O governo brasileiro ainda não se pronunciou sobre a medida.
Projetos de lei na mesa
Dois projetos de lei estão em discussão no governo. Um trata de moderação de conteúdo e outro, pilotado pelo Ministério da Fazenda, aborda as práticas comerciais das empresas.
Neste segundo tema, a proposta do time do ministro Fernando Haddad é transformar o Cade no regulador das big techs. O texto está em discussão na Casa Civil com apoio da Fazenda e tem sido objeto de reuniões internas.
A regulação da atuação comercial das big techs decorre de denúncias que têm chegado ao Cade há cerca de dois anos, feitas inclusive por empresas estrangeiras.
A alegação é que os países têm se movimentado para garantir que as empresas não abusem de sua dominância de mercado para dificultar o acesso de empreendedores ou de consumidores, o que poderia afetar a competição.
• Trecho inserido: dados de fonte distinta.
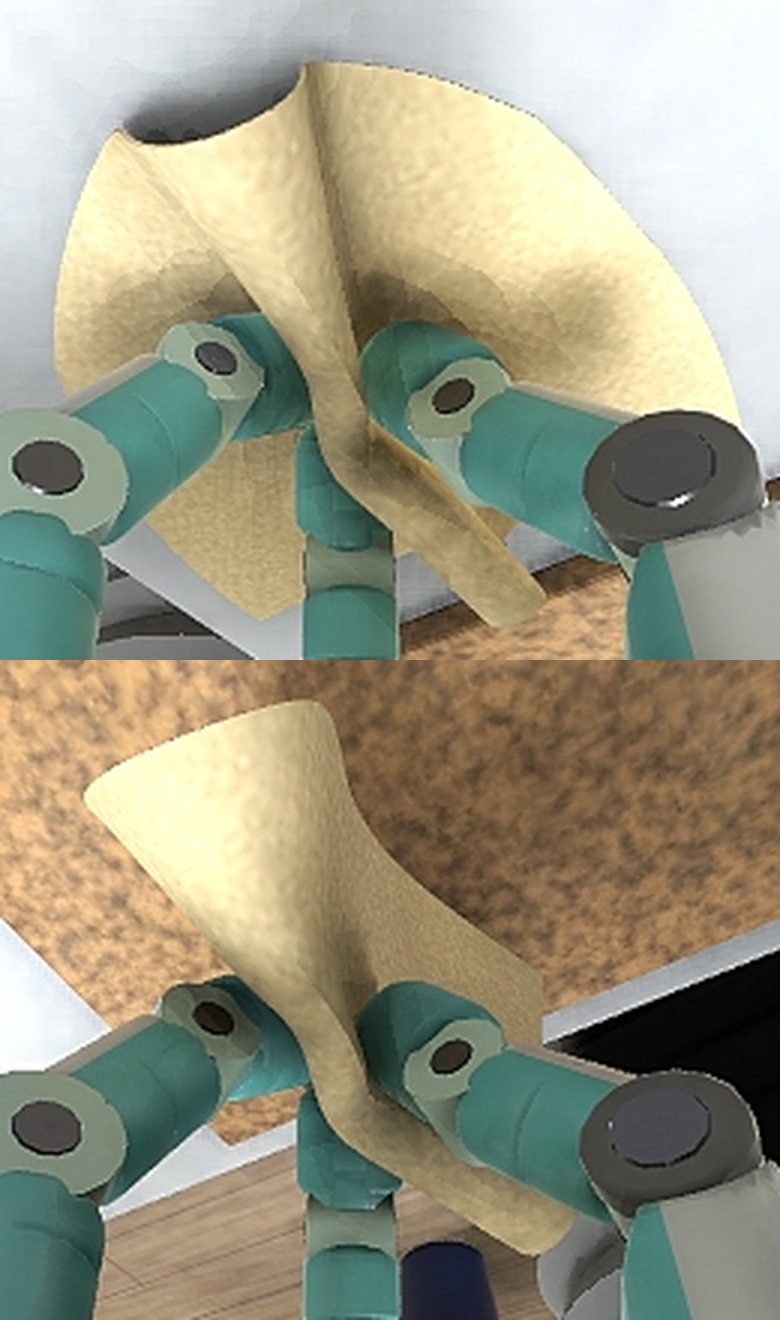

No caso do Brasil,a proposta da Fazenda, além de empoderar o Cade, é criar regras definidas previamente, de acordo com critérios como faturamento e a relevância em múltiplos mercados, para cada uma das grandes big techs.
Além de Apple e Google, estão na mira Meta, Amazon, Booking, ByteDance (TikTok) e Microsoft, consideradas “gatekeepers”, ou seja, funcionam como porta de entrada para empresas e consumidores ao mercado e, por isso, merecem ser reguladas.